He sticks to the back of the group on the way. The town's built on an incline, so they slip and slide their way down a series of hills, in a cloud of exhaled fog. Zuko pulls the hood lower and hunches into the lumpy old coat.

A chain-link fence, padlocked and rusted, keeps them from the beach proper, but Jee finds an unguarded pier over the next hill.

"Just keep off the railing, alright?" he says. "It's too damn cold to go swimming."

They scatter. Zuko leads Toph over to a bench and guides her hands to grip the rail.

"It's all mush," she grouses. "Go do your thing and then come back. My feet can't see on this crappy wood."

Mai stands alone at the end of the pier, off-center, both hands resting on the rail and head bent down to watch the water.

"You, uh, you need a light?"

She answers without turning her head.

"I don't have a cigarette."

"Um, I do?"

She sighs.

"That's nice."

With mittens, he can't get a grip, so he pulls them off with his teeth and fumbles for the pack. Wind puts out the flame three times before she sighs again, leans forward, and cups her hands around the tip.

"So, uh," Zuko coughs, sputtering like a new smoker, "you want one?"

"I guess."

He lights hers tip-to-tip with his, inwardly cursing the suppressors for the millionth time. Mai takes the cigarette and finally looks at him.

"You must be new," she says. "Came in while I was gone."

"No," Zuko says, and his stomach is twisting in knots. "Before they took you away."

"Oh."

She shrugs, flicking ash into the sea.

"I don't remember you."

o.o.o.o.o

Toph holds tight to his arm on the trudge back up hill, lets him sit against the window and braces him in the seat. The bus's grumbling covers any chance someone might hear him crying.

Now he watches for the differences, and it chills him.

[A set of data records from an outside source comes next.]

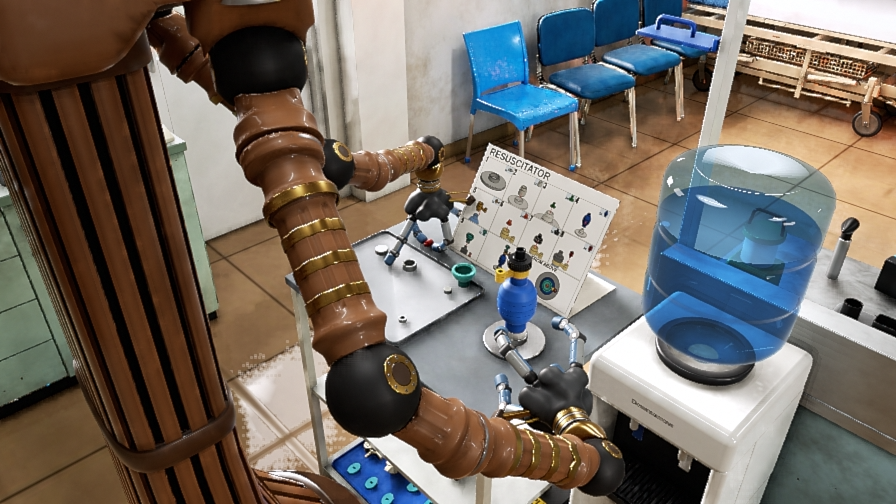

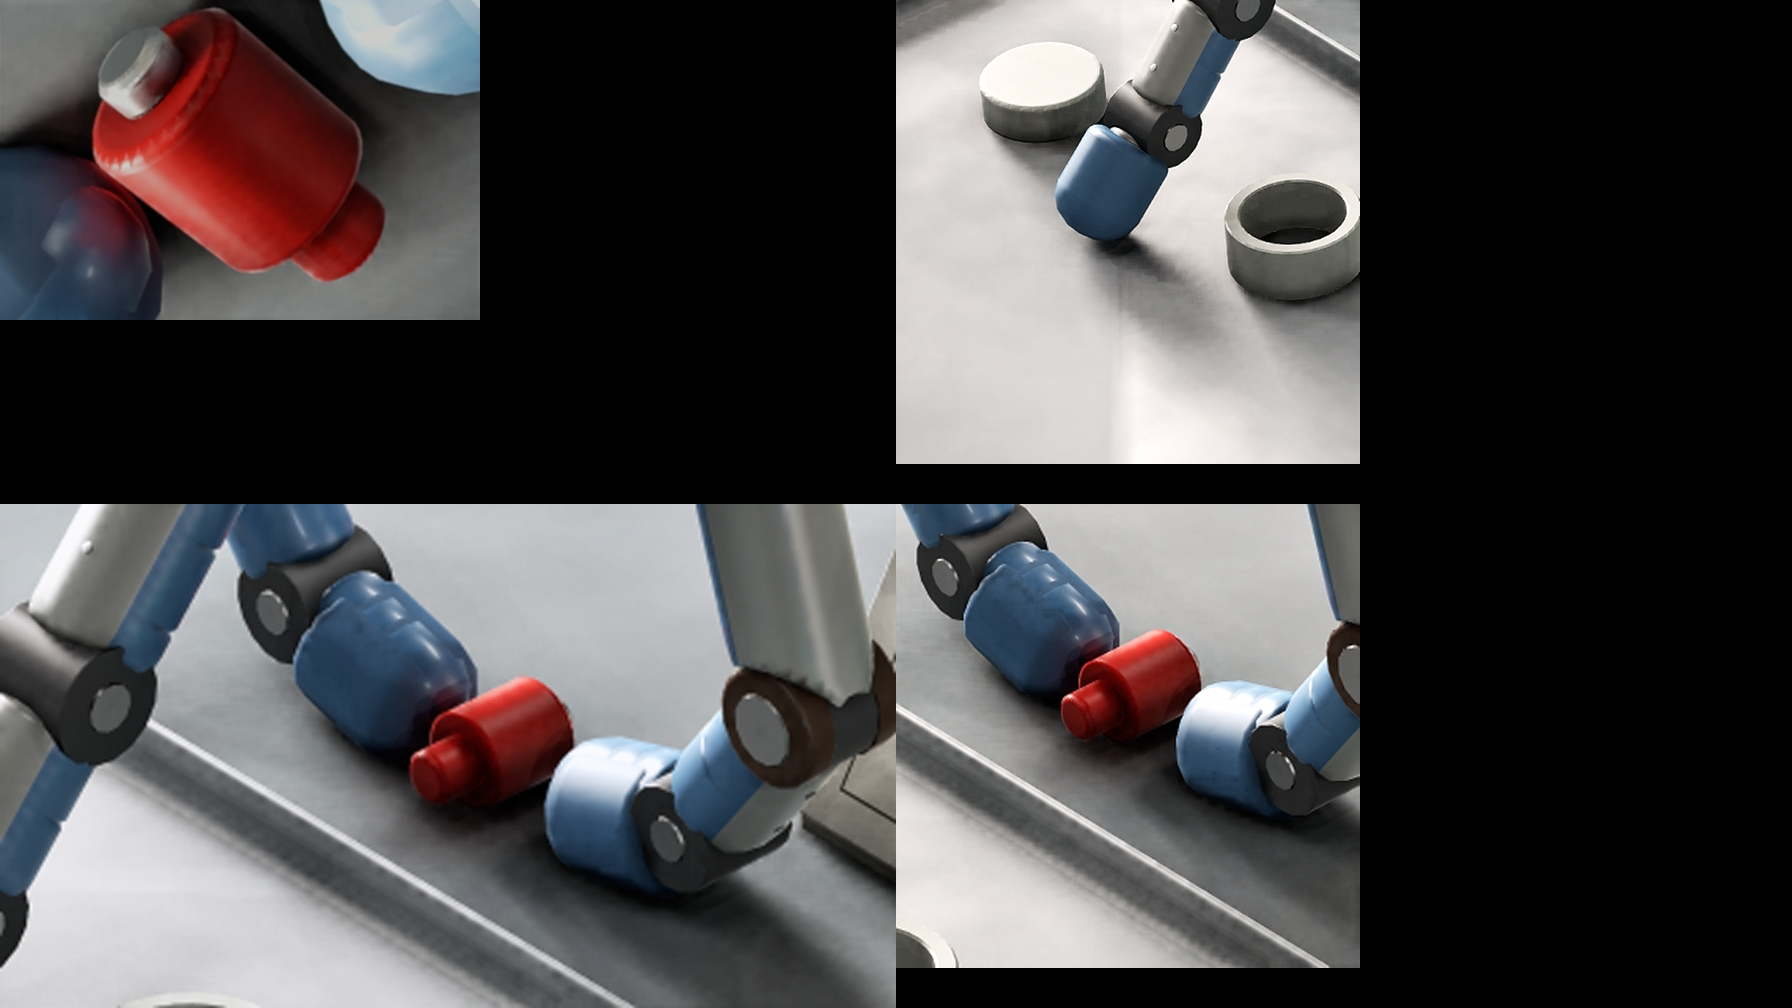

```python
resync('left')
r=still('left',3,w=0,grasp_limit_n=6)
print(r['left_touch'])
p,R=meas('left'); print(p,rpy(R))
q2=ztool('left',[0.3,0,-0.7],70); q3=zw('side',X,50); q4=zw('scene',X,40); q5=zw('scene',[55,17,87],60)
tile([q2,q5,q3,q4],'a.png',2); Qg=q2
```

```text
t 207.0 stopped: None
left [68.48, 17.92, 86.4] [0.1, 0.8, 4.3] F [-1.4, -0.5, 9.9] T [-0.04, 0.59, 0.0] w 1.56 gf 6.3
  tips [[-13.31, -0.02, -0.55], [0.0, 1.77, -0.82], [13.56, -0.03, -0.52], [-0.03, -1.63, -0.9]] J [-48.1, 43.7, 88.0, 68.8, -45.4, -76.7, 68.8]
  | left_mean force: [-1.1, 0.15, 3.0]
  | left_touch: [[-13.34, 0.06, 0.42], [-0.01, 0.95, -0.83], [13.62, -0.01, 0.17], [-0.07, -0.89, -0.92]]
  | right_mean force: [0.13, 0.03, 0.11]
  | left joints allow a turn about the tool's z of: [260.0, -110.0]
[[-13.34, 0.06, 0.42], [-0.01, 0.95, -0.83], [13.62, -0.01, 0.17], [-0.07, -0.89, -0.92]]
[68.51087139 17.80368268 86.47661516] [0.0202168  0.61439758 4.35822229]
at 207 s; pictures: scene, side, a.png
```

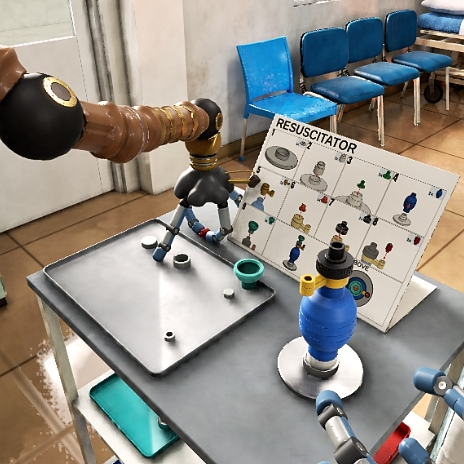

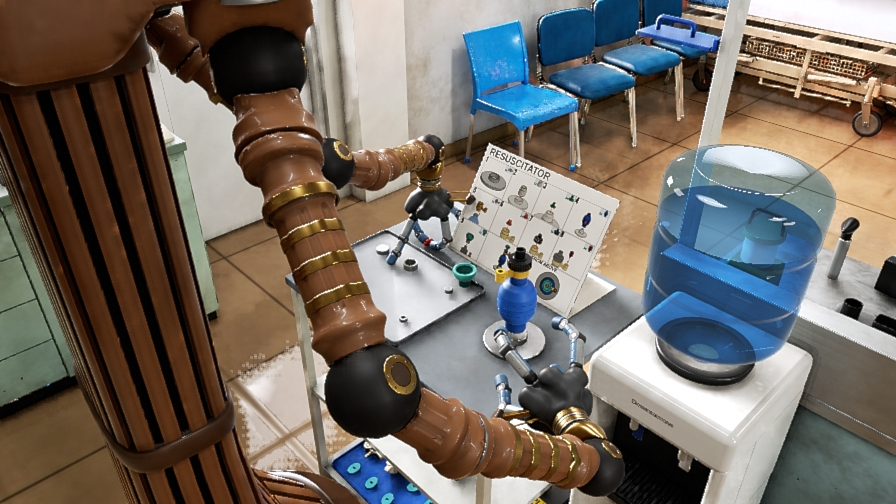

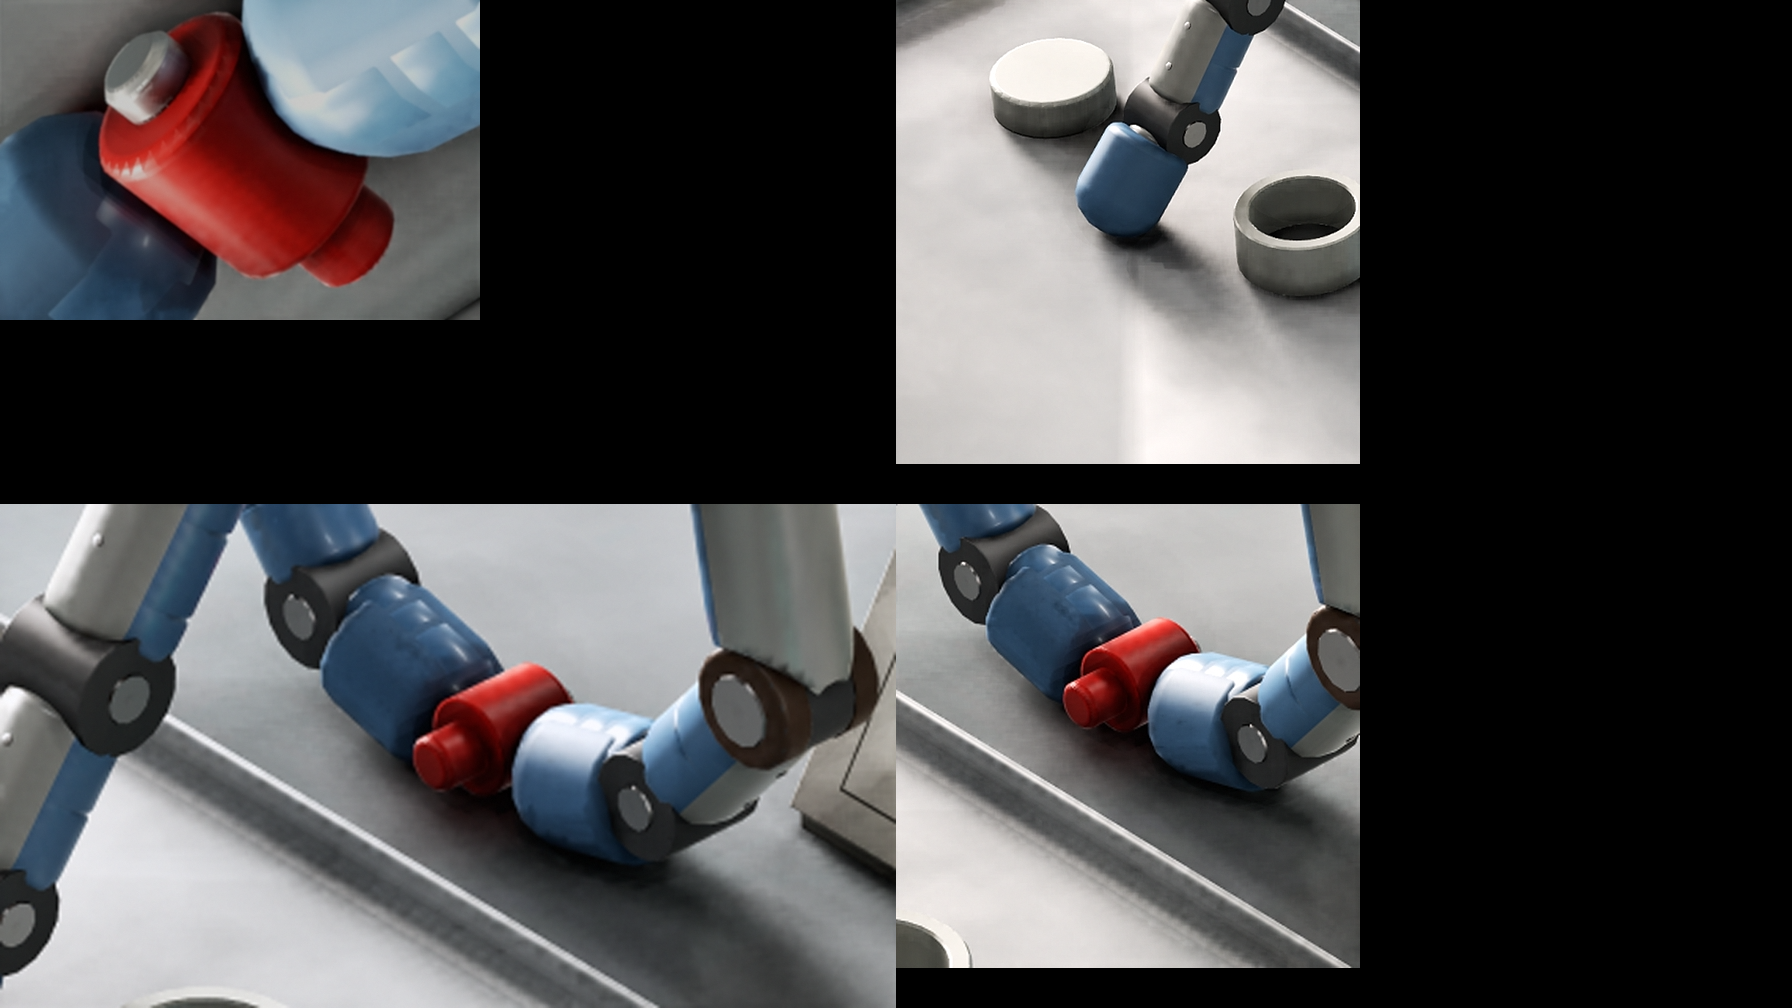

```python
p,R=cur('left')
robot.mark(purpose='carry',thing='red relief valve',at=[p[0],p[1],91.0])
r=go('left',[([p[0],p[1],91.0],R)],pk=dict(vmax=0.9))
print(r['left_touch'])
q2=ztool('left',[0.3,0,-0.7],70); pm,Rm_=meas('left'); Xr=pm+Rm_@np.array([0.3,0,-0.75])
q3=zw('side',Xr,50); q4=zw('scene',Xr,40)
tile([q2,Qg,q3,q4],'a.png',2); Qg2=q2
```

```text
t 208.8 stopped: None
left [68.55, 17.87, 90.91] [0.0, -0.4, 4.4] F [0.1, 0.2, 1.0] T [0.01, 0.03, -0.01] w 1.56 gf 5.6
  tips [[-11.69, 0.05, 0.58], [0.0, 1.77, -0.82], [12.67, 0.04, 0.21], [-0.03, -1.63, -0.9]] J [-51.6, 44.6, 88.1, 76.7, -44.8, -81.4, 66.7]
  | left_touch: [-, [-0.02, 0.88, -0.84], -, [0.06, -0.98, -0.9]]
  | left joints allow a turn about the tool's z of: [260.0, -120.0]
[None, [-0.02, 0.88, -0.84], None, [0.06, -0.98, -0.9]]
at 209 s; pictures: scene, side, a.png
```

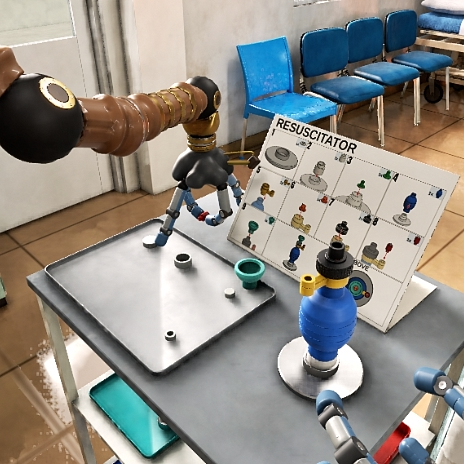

He wants to grab her and scream in her face remember, remember, remember—but she won't. Mai is an island, apart, and she makes no effort to speak to him again.

She was never anything of a talker except when they were alone, but now she finds quiet corners with her roommate and a little circle of other girls. She never smiles or laughs—her participation seems perfunctory and only in response to Joo Dee's watchful rotation. In group, she answers the occasional question in monotone, and her paintbrush makes shapes of houses and smiling people. She is usually second or third in line for pill time, and she finishes every bite of food at dinner.

It takes him a while to realize that she's afraid.

o.o.o.o.o

Mom makes it to the next visit and brings her stupid boyfriend, who spends the whole time blinking very slow and trying so hard not to look high. Uncle's along, of course, and Lu Ten.

"They told us you're right on track," Uncle says. "A couple of months, and they'll be thinking of releasing you."

"Would you like to come home early?" Mom asks, sugar-sweet, like he's still five years old. Lu Ten is glaring at Ikem, arms crossed.

Zuko shrugs. More of him fits on the chair this time—he doesn't have to hold his legs to his chest, can rest his arms on his knees and frown at them through his hair. He half-listens to their questions, drilling his stare into the cracked tabletop.

The common room hums with similar conversations. Almost everyone has family on visitors' day—except Toph, whose parents never come, who sits alone in front of the TV and kicks anyone dumb enough to approach. Joo Dee keeps her distance, beaming before the nurses' station.

"Zuko, would you take off that hood, please?" Uncle asks gently. "Just for a while? It makes me very worried that you won't look at us."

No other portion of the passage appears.